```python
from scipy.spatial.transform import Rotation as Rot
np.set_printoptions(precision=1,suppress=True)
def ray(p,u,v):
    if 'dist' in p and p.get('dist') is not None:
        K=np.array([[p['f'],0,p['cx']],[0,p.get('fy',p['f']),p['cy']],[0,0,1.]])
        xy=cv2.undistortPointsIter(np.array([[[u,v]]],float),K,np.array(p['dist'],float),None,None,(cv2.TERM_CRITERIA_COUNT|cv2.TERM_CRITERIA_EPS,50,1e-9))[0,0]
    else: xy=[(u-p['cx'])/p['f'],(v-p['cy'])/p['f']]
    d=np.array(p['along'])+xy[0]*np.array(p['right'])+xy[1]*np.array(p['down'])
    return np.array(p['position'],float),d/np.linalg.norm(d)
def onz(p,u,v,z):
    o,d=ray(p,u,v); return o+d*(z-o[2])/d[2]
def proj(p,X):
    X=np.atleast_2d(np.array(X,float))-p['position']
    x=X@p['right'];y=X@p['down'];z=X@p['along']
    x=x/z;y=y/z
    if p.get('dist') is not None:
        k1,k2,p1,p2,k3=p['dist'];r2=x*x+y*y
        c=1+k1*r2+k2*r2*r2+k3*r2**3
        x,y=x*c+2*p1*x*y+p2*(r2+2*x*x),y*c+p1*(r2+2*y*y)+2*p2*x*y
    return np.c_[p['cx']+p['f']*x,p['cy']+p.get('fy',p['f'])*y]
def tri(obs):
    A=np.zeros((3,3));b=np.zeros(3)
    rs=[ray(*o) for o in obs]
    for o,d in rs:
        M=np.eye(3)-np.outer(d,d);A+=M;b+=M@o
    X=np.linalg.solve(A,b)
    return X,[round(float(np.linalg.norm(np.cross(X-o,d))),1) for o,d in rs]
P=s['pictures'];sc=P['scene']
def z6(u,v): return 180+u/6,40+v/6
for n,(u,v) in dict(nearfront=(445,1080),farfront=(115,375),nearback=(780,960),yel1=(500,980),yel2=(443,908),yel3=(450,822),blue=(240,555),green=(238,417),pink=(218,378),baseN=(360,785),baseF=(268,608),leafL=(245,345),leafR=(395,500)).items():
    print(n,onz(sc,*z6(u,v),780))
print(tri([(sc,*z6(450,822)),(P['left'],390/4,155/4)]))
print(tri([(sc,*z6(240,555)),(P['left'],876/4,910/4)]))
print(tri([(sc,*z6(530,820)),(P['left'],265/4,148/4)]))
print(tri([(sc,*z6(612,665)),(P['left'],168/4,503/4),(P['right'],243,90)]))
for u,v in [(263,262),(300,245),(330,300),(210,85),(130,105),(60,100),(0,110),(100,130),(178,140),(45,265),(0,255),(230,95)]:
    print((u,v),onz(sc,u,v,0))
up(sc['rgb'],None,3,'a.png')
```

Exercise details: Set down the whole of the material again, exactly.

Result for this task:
```python
from scipy.spatial.transform import Rotation as Rot
np.set_printoptions(precision=1,suppress=True)
def ray(p,u,v):
    if 'dist' in p and p.get('dist') is not None:
        K=np.array([[p['f'],0,p['cx']],[0,p.get('fy',p['f']),p['cy']],[0,0,1.]])
        xy=cv2.undistortPointsIter(np.array([[[u,v]]],float),K,np.array(p['dist'],float),None,None,(cv2.TERM_CRITERIA_COUNT|cv2.TERM_CRITERIA_EPS,50,1e-9))[0,0]
    else: xy=[(u-p['cx'])/p['f'],(v-p['cy'])/p['f']]
    d=np.array(p['along'])+xy[0]*np.array(p['right'])+xy[1]*np.array(p['down'])
    return np.array(p['position'],float),d/np.linalg.norm(d)
def onz(p,u,v,z):
    o,d=ray(p,u,v); return o+d*(z-o[2])/d[2]
def proj(p,X):
    X=np.atleast_2d(np.array(X,float))-p['position']
    x=X@p['right'];y=X@p['down'];z=X@p['along']
    x=x/z;y=y/z
    if p.get('dist') is not None:
        k1,k2,p1,p2,k3=p['dist'];r2=x*x+y*y
        c=1+k1*r2+k2*r2*r2+k3*r2**3
        x,y=x*c+2*p1*x*y+p2*(r2+2*x*x),y*c+p1*(r2+2*y*y)+2*p2*x*y
    return np.c_[p['cx']+p['f']*x,p['cy']+p.get('fy',p['f'])*y]
def tri(obs):
    A=np.zeros((3,3));b=np.zeros(3)
    rs=[ray(*o) for o in obs]
    for o,d in rs:
        M=np.eye(3)-np.outer(d,d);A+=M;b+=M@o
    X=np.linalg.solve(A,b)
    return X,[round(float(np.linalg.norm(np.cross(X-o,d))),1) for o,d in rs]
P=s['pictures'];sc=P['scene']
def z6(u,v): return 180+u/6,40+v/6
for n,(u,v) in dict(nearfront=(445,1080),farfront=(115,375),nearback=(780,960),yel1=(500,980),yel2=(443,908),yel3=(450,822),blue=(240,555),green=(238,417),pink=(218,378),baseN=(360,785),baseF=(268,608),leafL=(245,345),leafR=(395,500)).items():
    print(n,onz(sc,*z6(u,v),780))
print(tri([(sc,*z6(450,822)),(P['left'],390/4,155/4)]))
print(tri([(sc,*z6(240,555)),(P['left'],876/4,910/4)]))
print(tri([(sc,*z6(530,820)),(P['left'],265/4,148/4)]))
print(tri([(sc,*z6(612,665)),(P['left'],168/4,503/4),(P['right'],243,90)]))
for u,v in [(263,262),(300,245),(330,300),(210,85),(130,105),(60,100),(0,110),(100,130),(178,140),(45,265),(0,255),(230,95)]:
    print((u,v),onz(sc,u,v,0))
up(sc['rgb'],None,3,'a.png')
```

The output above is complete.